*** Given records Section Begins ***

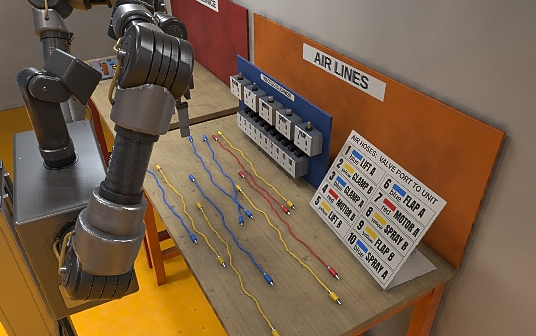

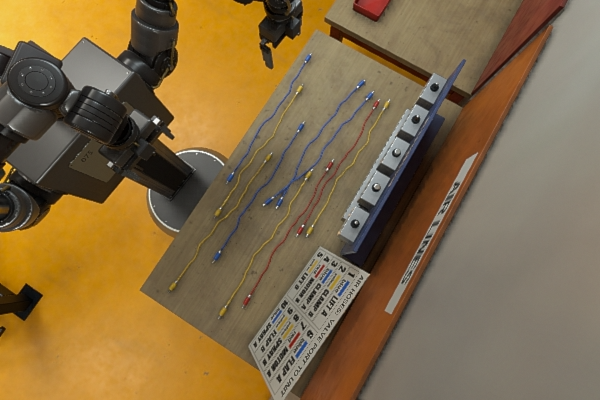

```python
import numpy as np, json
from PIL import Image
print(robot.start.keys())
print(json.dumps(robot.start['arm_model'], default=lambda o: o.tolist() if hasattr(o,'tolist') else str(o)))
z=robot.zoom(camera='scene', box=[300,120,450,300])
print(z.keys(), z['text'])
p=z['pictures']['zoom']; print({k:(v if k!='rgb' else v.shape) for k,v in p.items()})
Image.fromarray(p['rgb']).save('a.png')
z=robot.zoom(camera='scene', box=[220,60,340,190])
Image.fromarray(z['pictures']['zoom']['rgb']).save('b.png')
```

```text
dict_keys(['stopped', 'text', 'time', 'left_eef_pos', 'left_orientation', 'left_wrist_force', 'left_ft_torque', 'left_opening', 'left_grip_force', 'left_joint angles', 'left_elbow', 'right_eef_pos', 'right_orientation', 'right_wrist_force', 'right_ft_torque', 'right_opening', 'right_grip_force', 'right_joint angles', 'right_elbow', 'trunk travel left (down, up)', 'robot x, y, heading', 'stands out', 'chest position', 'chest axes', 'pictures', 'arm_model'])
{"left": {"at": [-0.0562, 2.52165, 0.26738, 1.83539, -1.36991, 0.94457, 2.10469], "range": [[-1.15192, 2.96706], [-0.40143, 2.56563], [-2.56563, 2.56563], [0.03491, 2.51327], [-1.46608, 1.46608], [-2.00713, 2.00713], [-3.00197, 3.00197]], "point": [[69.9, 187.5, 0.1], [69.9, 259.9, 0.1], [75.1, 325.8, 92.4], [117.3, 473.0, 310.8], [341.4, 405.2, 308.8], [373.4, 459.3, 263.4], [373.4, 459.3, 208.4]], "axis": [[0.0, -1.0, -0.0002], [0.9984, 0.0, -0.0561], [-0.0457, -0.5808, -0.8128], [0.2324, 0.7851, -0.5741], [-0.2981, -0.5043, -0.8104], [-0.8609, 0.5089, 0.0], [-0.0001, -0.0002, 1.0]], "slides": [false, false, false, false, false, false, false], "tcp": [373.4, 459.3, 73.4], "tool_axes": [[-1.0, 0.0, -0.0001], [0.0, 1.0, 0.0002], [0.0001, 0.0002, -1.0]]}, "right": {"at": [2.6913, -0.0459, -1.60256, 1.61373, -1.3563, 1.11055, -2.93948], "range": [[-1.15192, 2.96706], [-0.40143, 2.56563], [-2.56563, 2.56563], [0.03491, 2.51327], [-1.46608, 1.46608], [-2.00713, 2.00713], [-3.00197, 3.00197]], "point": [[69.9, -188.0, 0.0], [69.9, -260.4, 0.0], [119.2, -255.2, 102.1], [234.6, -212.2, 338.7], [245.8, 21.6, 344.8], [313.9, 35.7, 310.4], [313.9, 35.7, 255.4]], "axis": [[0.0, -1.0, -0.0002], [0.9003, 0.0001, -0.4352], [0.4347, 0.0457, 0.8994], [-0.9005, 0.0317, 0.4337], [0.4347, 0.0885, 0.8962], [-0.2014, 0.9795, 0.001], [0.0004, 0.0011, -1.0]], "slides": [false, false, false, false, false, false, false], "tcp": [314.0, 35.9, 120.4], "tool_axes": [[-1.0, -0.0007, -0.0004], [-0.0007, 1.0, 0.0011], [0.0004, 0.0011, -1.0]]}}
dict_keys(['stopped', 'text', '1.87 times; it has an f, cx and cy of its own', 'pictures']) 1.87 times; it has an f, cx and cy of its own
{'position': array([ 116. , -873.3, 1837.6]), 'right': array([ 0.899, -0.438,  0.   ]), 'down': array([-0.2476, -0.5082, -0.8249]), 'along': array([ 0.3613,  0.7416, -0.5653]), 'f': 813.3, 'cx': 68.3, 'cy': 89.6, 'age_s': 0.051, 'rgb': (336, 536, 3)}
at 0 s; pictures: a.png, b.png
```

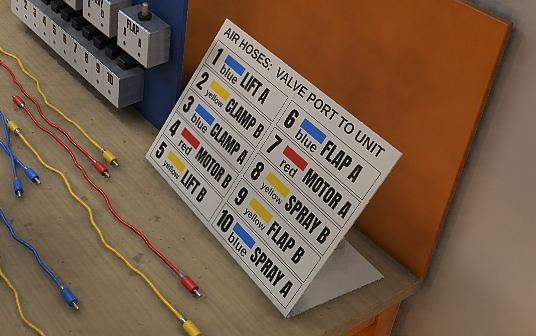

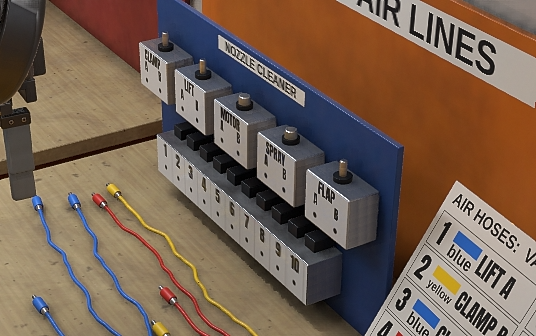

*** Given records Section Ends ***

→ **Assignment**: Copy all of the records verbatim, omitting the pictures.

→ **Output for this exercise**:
```python
import numpy as np, json
from PIL import Image
print(robot.start.keys())
print(json.dumps(robot.start['arm_model'], default=lambda o: o.tolist() if hasattr(o,'tolist') else str(o)))
z=robot.zoom(camera='scene', box=[300,120,450,300])
print(z.keys(), z['text'])
p=z['pictures']['zoom']; print({k:(v if k!='rgb' else v.shape) for k,v in p.items()})
Image.fromarray(p['rgb']).save('a.png')
z=robot.zoom(camera='scene', box=[220,60,340,190])
Image.fromarray(z['pictures']['zoom']['rgb']).save('b.png')
```

```text
dict_keys(['stopped', 'text', 'time', 'left_eef_pos', 'left_orientation', 'left_wrist_force', 'left_ft_torque', 'left_opening', 'left_grip_force', 'left_joint angles', 'left_elbow', 'right_eef_pos', 'right_orientation', 'right_wrist_force', 'right_ft_torque', 'right_opening', 'right_grip_force', 'right_joint angles', 'right_elbow', 'trunk travel left (down, up)', 'robot x, y, heading', 'stands out', 'chest position', 'chest axes', 'pictures', 'arm_model'])
{"left": {"at": [-0.0562, 2.52165, 0.26738, 1.83539, -1.36991, 0.94457, 2.10469], "range": [[-1.15192, 2.96706], [-0.40143, 2.56563], [-2.56563, 2.56563], [0.03491, 2.51327], [-1.46608, 1.46608], [-2.00713, 2.00713], [-3.00197, 3.00197]], "point": [[69.9, 187.5, 0.1], [69.9, 259.9, 0.1], [75.1, 325.8, 92.4], [117.3, 473.0, 310.8], [341.4, 405.2, 308.8], [373.4, 459.3, 263.4], [373.4, 459.3, 208.4]], "axis": [[0.0, -1.0, -0.0002], [0.9984, 0.0, -0.0561], [-0.0457, -0.5808, -0.8128], [0.2324, 0.7851, -0.5741], [-0.2981, -0.5043, -0.8104], [-0.8609, 0.5089, 0.0], [-0.0001, -0.0002, 1.0]], "slides": [false, false, false, false, false, false, false], "tcp": [373.4, 459.3, 73.4], "tool_axes": [[-1.0, 0.0, -0.0001], [0.0, 1.0, 0.0002], [0.0001, 0.0002, -1.0]]}, "right": {"at": [2.6913, -0.0459, -1.60256, 1.61373, -1.3563, 1.11055, -2.93948], "range": [[-1.15192, 2.96706], [-0.40143, 2.56563], [-2.56563, 2.56563], [0.03491, 2.51327], [-1.46608, 1.46608], [-2.00713, 2.00713], [-3.00197, 3.00197]], "point": [[69.9, -188.0, 0.0], [69.9, -260.4, 0.0], [119.2, -255.2, 102.1], [234.6, -212.2, 338.7], [245.8, 21.6, 344.8], [313.9, 35.7, 310.4], [313.9, 35.7, 255.4]], "axis": [[0.0, -1.0, -0.0002], [0.9003, 0.0001, -0.4352], [0.4347, 0.0457, 0.8994], [-0.9005, 0.0317, 0.4337], [0.4347, 0.0885, 0.8962], [-0.2014, 0.9795, 0.001], [0.0004, 0.0011, -1.0]], "slides": [false, false, false, false, false, false, false], "tcp": [314.0, 35.9, 120.4], "tool_axes": [[-1.0, -0.0007, -0.0004], [-0.0007, 1.0, 0.0011], [0.0004, 0.0011, -1.0]]}}
dict_keys(['stopped', 'text', '1.87 times; it has an f, cx and cy of its own', 'pictures']) 1.87 times; it has an f, cx and cy of its own
{'position': array([ 116. , -873.3, 1837.6]), 'right': array([ 0.899, -0.438,  0.   ]), 'down': array([-0.2476, -0.5082, -0.8249]), 'along': array([ 0.3613,  0.7416, -0.5653]), 'f': 813.3, 'cx': 68.3, 'cy': 89.6, 'age_s': 0.051, 'rgb': (336, 536, 3)}
at 0 s; pictures: a.png, b.png
```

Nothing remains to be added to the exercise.